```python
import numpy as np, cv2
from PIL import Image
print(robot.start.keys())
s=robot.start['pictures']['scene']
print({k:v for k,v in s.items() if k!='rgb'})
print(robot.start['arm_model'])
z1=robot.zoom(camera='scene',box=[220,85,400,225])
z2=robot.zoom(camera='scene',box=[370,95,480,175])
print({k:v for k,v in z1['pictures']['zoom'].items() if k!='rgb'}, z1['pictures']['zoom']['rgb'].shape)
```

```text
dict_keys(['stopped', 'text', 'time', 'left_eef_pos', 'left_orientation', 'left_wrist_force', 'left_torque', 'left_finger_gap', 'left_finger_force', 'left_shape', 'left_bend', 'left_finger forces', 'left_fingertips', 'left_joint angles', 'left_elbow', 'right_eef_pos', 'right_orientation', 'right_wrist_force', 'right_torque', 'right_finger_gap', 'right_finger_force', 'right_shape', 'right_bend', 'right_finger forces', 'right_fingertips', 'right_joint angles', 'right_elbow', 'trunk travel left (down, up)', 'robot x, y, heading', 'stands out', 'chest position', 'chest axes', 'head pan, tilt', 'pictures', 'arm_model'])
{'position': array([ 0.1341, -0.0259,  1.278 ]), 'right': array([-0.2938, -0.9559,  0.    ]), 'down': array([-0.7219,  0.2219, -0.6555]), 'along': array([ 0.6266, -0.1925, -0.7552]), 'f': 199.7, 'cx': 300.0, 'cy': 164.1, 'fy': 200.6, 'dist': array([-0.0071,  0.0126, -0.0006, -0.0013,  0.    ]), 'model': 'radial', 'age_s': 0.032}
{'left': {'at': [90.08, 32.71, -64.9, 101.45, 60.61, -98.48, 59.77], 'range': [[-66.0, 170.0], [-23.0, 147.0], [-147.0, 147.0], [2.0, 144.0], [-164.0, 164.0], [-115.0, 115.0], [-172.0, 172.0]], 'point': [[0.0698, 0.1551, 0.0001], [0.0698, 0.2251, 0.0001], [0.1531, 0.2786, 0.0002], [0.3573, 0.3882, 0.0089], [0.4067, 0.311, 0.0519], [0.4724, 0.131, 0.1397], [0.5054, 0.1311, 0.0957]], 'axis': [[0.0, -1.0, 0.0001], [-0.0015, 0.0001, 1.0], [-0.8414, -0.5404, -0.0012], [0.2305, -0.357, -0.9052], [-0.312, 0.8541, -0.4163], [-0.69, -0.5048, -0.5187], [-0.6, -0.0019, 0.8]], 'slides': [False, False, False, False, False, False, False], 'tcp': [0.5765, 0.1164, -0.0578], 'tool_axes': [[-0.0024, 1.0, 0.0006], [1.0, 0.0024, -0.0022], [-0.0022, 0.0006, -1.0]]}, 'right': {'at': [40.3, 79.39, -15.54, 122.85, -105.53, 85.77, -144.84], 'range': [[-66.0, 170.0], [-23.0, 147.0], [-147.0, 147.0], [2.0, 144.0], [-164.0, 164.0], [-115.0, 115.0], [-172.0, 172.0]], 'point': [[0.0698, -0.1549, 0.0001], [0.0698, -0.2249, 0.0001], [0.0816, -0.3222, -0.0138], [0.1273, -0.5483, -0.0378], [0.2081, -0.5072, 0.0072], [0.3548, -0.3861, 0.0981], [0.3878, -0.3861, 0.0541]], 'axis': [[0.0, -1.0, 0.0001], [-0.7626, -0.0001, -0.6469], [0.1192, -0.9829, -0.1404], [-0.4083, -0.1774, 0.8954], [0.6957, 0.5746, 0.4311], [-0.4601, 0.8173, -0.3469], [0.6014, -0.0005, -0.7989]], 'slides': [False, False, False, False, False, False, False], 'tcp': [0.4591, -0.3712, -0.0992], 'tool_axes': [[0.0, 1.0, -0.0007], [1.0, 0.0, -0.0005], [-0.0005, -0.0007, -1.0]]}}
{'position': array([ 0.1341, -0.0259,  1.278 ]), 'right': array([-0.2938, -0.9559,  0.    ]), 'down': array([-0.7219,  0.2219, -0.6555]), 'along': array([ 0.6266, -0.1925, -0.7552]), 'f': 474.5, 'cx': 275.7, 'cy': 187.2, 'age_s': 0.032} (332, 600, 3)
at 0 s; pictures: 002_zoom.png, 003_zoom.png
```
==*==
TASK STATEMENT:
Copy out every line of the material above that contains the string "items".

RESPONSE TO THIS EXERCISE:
print({k:v for k,v in s.items() if k!='rgb'})
print({k:v for k,v in z1['pictures']['zoom'].items() if k!='rgb'}, z1['pictures']['zoom']['rgb'].shape)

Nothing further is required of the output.